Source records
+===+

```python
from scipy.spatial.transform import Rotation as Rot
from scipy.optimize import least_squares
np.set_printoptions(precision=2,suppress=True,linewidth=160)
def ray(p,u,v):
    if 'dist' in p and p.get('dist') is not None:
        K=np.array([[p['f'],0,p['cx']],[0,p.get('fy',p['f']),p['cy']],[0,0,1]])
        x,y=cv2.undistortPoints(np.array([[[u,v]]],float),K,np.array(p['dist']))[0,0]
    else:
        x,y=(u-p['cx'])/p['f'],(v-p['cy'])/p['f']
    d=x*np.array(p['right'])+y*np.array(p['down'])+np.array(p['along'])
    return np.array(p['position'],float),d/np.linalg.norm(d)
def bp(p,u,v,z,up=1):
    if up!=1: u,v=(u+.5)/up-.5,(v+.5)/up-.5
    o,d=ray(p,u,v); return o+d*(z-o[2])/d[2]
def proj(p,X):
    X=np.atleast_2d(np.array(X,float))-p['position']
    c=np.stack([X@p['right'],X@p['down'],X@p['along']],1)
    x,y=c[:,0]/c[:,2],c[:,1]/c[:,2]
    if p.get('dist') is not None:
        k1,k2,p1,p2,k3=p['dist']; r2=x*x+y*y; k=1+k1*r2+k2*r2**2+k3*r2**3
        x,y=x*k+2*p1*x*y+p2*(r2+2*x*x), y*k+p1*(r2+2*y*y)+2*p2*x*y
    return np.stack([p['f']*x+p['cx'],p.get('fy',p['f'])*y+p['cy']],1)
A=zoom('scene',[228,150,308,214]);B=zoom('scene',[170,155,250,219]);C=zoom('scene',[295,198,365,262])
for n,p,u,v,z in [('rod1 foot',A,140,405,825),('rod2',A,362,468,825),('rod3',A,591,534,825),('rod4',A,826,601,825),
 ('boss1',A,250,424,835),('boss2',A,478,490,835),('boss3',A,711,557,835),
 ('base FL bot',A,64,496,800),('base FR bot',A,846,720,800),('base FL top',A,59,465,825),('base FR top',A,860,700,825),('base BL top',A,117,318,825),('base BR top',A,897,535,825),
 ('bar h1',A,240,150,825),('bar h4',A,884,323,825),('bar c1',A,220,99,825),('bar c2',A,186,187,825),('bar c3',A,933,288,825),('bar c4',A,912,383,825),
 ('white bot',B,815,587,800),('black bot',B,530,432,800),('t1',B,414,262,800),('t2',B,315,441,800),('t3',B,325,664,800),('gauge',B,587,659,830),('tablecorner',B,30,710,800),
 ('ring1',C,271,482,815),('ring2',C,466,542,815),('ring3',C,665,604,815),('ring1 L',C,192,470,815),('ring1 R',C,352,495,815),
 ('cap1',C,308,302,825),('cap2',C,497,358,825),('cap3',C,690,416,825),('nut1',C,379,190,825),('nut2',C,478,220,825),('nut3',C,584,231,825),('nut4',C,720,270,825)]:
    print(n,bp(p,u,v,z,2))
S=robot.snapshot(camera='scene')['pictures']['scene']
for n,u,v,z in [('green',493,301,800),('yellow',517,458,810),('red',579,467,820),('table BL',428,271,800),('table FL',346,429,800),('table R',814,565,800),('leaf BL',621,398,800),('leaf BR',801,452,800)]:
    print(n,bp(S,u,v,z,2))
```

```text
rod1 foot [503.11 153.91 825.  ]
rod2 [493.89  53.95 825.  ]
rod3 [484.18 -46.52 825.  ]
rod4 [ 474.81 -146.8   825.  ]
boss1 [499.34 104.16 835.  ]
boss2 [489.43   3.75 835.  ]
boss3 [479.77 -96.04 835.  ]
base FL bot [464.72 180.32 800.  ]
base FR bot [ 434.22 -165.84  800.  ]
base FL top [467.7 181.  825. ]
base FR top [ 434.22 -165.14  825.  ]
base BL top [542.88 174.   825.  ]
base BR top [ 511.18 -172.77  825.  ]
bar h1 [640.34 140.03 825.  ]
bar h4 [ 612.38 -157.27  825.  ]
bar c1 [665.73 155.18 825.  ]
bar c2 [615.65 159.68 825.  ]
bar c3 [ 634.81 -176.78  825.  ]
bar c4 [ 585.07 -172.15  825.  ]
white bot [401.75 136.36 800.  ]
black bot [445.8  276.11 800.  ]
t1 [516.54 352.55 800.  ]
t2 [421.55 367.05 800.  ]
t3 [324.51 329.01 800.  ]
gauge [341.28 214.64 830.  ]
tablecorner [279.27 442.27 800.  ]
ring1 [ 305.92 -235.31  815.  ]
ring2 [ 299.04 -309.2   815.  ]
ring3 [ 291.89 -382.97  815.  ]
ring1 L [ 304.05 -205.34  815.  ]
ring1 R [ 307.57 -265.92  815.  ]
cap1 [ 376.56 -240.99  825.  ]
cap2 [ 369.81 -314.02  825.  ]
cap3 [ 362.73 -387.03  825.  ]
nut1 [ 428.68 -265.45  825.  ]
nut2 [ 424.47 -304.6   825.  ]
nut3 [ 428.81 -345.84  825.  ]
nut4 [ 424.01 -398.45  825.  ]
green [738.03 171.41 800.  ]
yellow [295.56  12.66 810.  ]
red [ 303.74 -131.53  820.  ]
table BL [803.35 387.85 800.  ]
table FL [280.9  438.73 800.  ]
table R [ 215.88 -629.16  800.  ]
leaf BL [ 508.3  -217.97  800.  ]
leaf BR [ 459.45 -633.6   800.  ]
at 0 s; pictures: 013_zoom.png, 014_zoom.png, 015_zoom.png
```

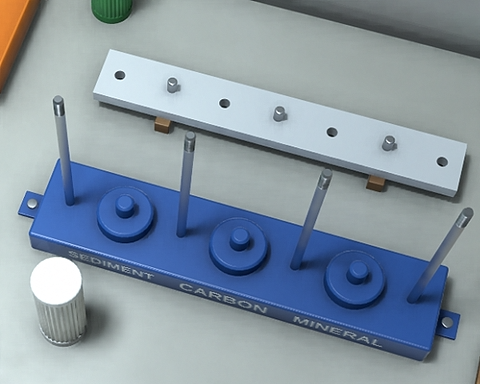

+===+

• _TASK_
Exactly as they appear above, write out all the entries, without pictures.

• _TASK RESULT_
```python
from scipy.spatial.transform import Rotation as Rot
from scipy.optimize import least_squares
np.set_printoptions(precision=2,suppress=True,linewidth=160)
def ray(p,u,v):
    if 'dist' in p and p.get('dist') is not None:
        K=np.array([[p['f'],0,p['cx']],[0,p.get('fy',p['f']),p['cy']],[0,0,1]])
        x,y=cv2.undistortPoints(np.array([[[u,v]]],float),K,np.array(p['dist']))[0,0]
    else:
        x,y=(u-p['cx'])/p['f'],(v-p['cy'])/p['f']
    d=x*np.array(p['right'])+y*np.array(p['down'])+np.array(p['along'])
    return np.array(p['position'],float),d/np.linalg.norm(d)
def bp(p,u,v,z,up=1):
    if up!=1: u,v=(u+.5)/up-.5,(v+.5)/up-.5
    o,d=ray(p,u,v); return o+d*(z-o[2])/d[2]
def proj(p,X):
    X=np.atleast_2d(np.array(X,float))-p['position']
    c=np.stack([X@p['right'],X@p['down'],X@p['along']],1)
    x,y=c[:,0]/c[:,2],c[:,1]/c[:,2]
    if p.get('dist') is not None:
        k1,k2,p1,p2,k3=p['dist']; r2=x*x+y*y; k=1+k1*r2+k2*r2**2+k3*r2**3
        x,y=x*k+2*p1*x*y+p2*(r2+2*x*x), y*k+p1*(r2+2*y*y)+2*p2*x*y
    return np.stack([p['f']*x+p['cx'],p.get('fy',p['f'])*y+p['cy']],1)
A=zoom('scene',[228,150,308,214]);B=zoom('scene',[170,155,250,219]);C=zoom('scene',[295,198,365,262])
for n,p,u,v,z in [('rod1 foot',A,140,405,825),('rod2',A,362,468,825),('rod3',A,591,534,825),('rod4',A,826,601,825),
 ('boss1',A,250,424,835),('boss2',A,478,490,835),('boss3',A,711,557,835),
 ('base FL bot',A,64,496,800),('base FR bot',A,846,720,800),('base FL top',A,59,465,825),('base FR top',A,860,700,825),('base BL top',A,117,318,825),('base BR top',A,897,535,825),
 ('bar h1',A,240,150,825),('bar h4',A,884,323,825),('bar c1',A,220,99,825),('bar c2',A,186,187,825),('bar c3',A,933,288,825),('bar c4',A,912,383,825),
 ('white bot',B,815,587,800),('black bot',B,530,432,800),('t1',B,414,262,800),('t2',B,315,441,800),('t3',B,325,664,800),('gauge',B,587,659,830),('tablecorner',B,30,710,800),
 ('ring1',C,271,482,815),('ring2',C,466,542,815),('ring3',C,665,604,815),('ring1 L',C,192,470,815),('ring1 R',C,352,495,815),
 ('cap1',C,308,302,825),('cap2',C,497,358,825),('cap3',C,690,416,825),('nut1',C,379,190,825),('nut2',C,478,220,825),('nut3',C,584,231,825),('nut4',C,720,270,825)]:
    print(n,bp(p,u,v,z,2))
S=robot.snapshot(camera='scene')['pictures']['scene']
for n,u,v,z in [('green',493,301,800),('yellow',517,458,810),('red',579,467,820),('table BL',428,271,800),('table FL',346,429,800),('table R',814,565,800),('leaf BL',621,398,800),('leaf BR',801,452,800)]:
    print(n,bp(S,u,v,z,2))
```

```text
rod1 foot [503.11 153.91 825.  ]
rod2 [493.89  53.95 825.  ]
rod3 [484.18 -46.52 825.  ]
rod4 [ 474.81 -146.8   825.  ]
boss1 [499.34 104.16 835.  ]
boss2 [489.43   3.75 835.  ]
boss3 [479.77 -96.04 835.  ]
base FL bot [464.72 180.32 800.  ]
base FR bot [ 434.22 -165.84  800.  ]
base FL top [467.7 181.  825. ]
base FR top [ 434.22 -165.14  825.  ]
base BL top [542.88 174.   825.  ]
base BR top [ 511.18 -172.77  825.  ]
bar h1 [640.34 140.03 825.  ]
bar h4 [ 612.38 -157.27  825.  ]
bar c1 [665.73 155.18 825.  ]
bar c2 [615.65 159.68 825.  ]
bar c3 [ 634.81 -176.78  825.  ]
bar c4 [ 585.07 -172.15  825.  ]
white bot [401.75 136.36 800.  ]
black bot [445.8  276.11 800.  ]
t1 [516.54 352.55 800.  ]
t2 [421.55 367.05 800.  ]
t3 [324.51 329.01 800.  ]
gauge [341.28 214.64 830.  ]
tablecorner [279.27 442.27 800.  ]
ring1 [ 305.92 -235.31  815.  ]
ring2 [ 299.04 -309.2   815.  ]
ring3 [ 291.89 -382.97  815.  ]
ring1 L [ 304.05 -205.34  815.  ]
ring1 R [ 307.57 -265.92  815.  ]
cap1 [ 376.56 -240.99  825.  ]
cap2 [ 369.81 -314.02  825.  ]
cap3 [ 362.73 -387.03  825.  ]
nut1 [ 428.68 -265.45  825.  ]
nut2 [ 424.47 -304.6   825.  ]
nut3 [ 428.81 -345.84  825.  ]
nut4 [ 424.01 -398.45  825.  ]
green [738.03 171.41 800.  ]
yellow [295.56  12.66 810.  ]
red [ 303.74 -131.53  820.  ]
table BL [803.35 387.85 800.  ]
table FL [280.9  438.73 800.  ]
table R [ 215.88 -629.16  800.  ]
leaf BL [ 508.3  -217.97  800.  ]
leaf BR [ 459.45 -633.6   800.  ]
at 0 s; pictures: 013_zoom.png, 014_zoom.png, 015_zoom.png
```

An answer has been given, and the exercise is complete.